News · 26 | 03 | 2021
Swiss films are alive and well.
On the day of the Swiss Film Award, Giona A. Nazzaro reflects on the strength of Swiss national cinema.
In 2021, the second year of Covid-19, the message sent out by the Swiss Film Award is one of resistance and hope. The tribute paid to filmmaker Markus Imhoof in 2020 and actress Lilo Pulver this year awarded two key figures whose work left an indelible mark on the many people they have inspired. No less than 120 films across the 12 award categories were watched by members of the Swiss Film Academy, some 450 in number. Their recommendations guide the five-person jury in drawing up a shortlist of Nominees. Whatever the final decision as to the prizewinners, it is this painstaking exploration of domestic film output by so many stakeholders which makes the Nominations process so special, coupled with the impressive quality of the films entered. The only possible conclusion is that Swiss film production today is in a very good place, as witnessed by the prize recently garnered in Berlin by Ramon Zürcher.

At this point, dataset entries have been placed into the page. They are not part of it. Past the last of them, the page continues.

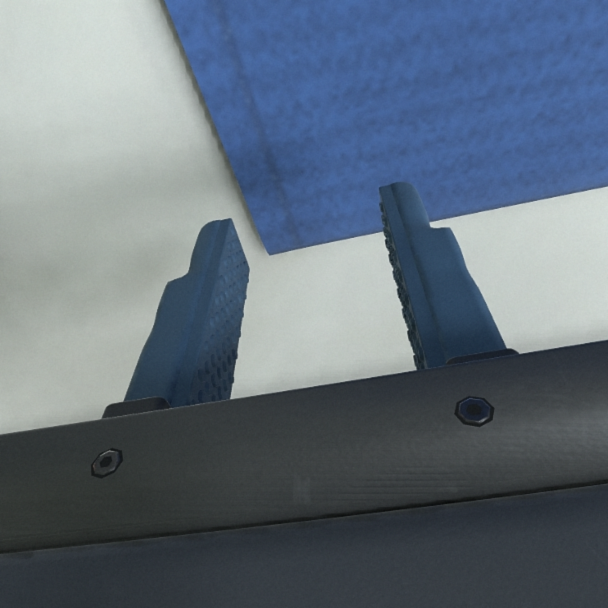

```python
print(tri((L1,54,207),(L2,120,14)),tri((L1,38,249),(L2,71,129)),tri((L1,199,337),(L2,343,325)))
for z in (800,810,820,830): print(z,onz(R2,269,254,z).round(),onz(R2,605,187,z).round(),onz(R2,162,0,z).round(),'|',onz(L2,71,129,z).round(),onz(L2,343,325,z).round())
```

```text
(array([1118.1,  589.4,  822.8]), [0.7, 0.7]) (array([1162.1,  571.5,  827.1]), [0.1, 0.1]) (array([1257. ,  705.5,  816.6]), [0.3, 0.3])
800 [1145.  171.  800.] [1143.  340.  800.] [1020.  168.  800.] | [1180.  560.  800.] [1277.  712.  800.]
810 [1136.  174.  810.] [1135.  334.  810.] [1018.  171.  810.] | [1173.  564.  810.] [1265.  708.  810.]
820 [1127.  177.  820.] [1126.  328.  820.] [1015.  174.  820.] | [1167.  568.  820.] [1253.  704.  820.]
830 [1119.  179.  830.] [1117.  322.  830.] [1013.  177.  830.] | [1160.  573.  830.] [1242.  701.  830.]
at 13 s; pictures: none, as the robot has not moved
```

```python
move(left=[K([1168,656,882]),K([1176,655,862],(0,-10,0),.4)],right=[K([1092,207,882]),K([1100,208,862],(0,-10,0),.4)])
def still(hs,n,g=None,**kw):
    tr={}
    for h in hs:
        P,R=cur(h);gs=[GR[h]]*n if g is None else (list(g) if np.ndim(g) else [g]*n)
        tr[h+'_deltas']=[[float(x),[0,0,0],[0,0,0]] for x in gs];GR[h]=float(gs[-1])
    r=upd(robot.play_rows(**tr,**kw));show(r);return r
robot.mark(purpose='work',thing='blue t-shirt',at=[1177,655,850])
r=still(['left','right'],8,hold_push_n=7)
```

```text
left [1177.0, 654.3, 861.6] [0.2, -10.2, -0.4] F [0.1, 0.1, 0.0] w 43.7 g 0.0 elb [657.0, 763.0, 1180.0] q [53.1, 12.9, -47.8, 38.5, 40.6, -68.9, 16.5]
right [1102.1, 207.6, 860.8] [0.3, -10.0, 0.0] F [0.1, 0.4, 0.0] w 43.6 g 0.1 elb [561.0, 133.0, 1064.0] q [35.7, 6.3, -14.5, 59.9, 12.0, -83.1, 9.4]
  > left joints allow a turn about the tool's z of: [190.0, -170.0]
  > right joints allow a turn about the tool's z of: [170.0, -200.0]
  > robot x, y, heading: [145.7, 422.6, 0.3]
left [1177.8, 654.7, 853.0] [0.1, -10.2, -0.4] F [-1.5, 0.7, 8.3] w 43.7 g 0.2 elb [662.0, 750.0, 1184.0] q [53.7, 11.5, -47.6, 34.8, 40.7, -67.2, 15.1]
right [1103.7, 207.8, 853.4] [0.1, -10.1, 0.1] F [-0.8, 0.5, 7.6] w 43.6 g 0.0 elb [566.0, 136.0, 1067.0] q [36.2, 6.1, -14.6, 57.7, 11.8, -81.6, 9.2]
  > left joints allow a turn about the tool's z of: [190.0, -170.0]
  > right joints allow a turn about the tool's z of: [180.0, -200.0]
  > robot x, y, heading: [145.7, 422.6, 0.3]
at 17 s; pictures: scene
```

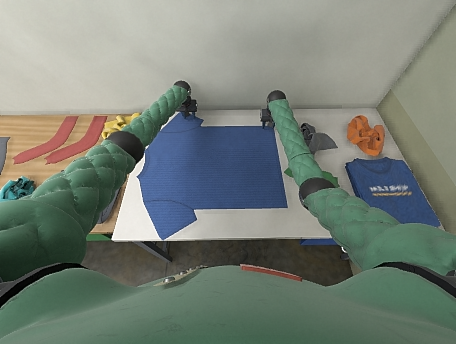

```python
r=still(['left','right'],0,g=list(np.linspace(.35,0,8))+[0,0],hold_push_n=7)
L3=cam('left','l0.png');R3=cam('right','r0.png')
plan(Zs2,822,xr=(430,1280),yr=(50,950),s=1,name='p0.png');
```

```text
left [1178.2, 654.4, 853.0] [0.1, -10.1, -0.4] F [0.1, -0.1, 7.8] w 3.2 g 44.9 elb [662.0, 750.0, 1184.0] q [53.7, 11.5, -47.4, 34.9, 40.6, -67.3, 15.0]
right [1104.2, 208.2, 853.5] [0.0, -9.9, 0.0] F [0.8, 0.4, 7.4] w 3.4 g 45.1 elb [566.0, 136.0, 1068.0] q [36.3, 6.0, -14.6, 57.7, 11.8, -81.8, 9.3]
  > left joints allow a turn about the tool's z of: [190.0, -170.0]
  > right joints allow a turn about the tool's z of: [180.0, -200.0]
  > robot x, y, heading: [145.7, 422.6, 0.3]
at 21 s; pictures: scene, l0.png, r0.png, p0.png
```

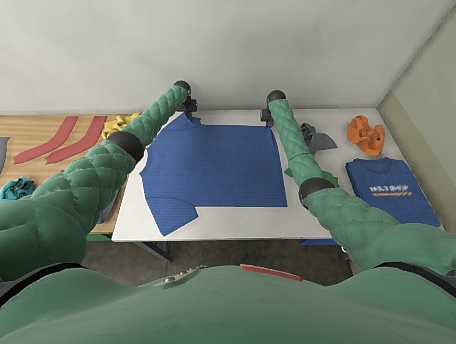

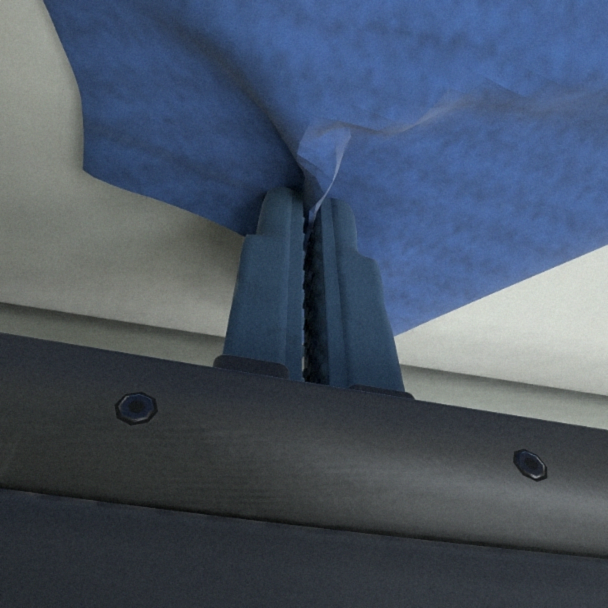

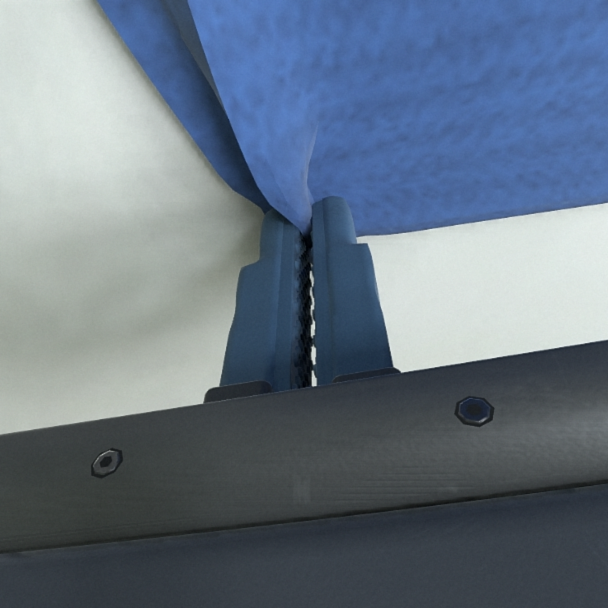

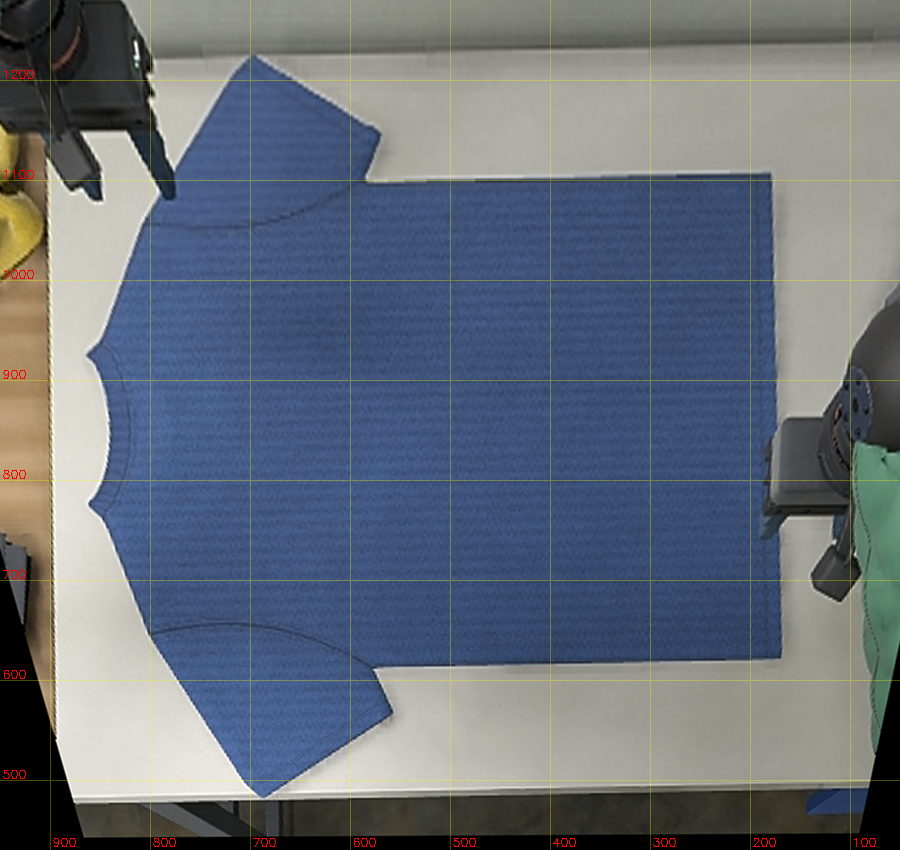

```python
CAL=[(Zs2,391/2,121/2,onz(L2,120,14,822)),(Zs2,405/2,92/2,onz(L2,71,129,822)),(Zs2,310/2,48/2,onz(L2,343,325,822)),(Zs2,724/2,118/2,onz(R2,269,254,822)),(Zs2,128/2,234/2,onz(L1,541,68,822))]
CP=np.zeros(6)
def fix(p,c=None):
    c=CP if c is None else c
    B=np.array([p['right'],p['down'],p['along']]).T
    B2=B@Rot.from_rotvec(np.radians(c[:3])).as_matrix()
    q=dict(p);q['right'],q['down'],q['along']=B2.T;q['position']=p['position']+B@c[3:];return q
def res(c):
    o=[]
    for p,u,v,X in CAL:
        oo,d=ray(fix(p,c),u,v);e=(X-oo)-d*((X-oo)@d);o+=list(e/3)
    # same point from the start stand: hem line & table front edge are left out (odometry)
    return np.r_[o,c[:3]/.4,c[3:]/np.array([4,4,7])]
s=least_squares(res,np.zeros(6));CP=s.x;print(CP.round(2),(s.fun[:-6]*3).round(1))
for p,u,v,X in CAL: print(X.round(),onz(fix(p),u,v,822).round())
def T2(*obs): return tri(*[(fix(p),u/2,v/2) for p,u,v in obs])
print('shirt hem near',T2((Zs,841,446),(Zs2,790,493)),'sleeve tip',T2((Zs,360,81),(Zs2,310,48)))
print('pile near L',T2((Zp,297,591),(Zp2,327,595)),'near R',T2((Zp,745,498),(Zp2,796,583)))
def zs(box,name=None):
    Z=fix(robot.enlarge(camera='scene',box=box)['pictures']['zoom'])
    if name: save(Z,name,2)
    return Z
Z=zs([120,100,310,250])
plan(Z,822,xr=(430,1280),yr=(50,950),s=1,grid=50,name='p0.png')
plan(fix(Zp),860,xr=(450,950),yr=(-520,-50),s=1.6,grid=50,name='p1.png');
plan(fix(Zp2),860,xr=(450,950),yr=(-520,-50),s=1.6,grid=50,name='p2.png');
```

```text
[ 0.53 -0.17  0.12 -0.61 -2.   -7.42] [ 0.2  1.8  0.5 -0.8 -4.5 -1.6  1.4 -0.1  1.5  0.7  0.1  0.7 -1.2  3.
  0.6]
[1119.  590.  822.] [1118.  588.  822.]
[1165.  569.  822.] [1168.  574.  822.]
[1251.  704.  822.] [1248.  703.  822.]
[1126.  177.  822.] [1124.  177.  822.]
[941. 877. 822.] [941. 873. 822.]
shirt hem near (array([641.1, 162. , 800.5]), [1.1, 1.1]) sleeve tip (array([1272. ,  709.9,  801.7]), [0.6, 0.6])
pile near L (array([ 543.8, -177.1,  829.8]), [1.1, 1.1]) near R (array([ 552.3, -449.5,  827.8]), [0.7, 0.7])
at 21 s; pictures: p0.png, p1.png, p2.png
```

All national cinemas are under huge pressure from the pandemia, while all sectors of the audiovisual industry are undergoing constant transformation, so there is a shared need for a viable, practicable future. In this context, observing the rich diversity and generally high quality of the nominated films (although everyone will have their own preferences, as is only right and proper) sends out a reassuring signal, at a crucial moment of taking stock and gathering ideas for how to get the industry on its feet again. The competing entries show us a Swiss national cinema that is aware of its vocation and keen to join the conversation with European and world cinema, and also conscious of the need to equip itself to be fully ready to address the demands of a world that has changed radically before our very eyes.
To be present as actors and leading players amid the changes that await us in the future (though they began in the past, when we thought the world would stay the same): that is the historic task that the cinema must take on today. Swiss films have a big part to play, just waiting to be written, and this 26th March could be the first day when we greet the early signs of a future in which they can take a leading role.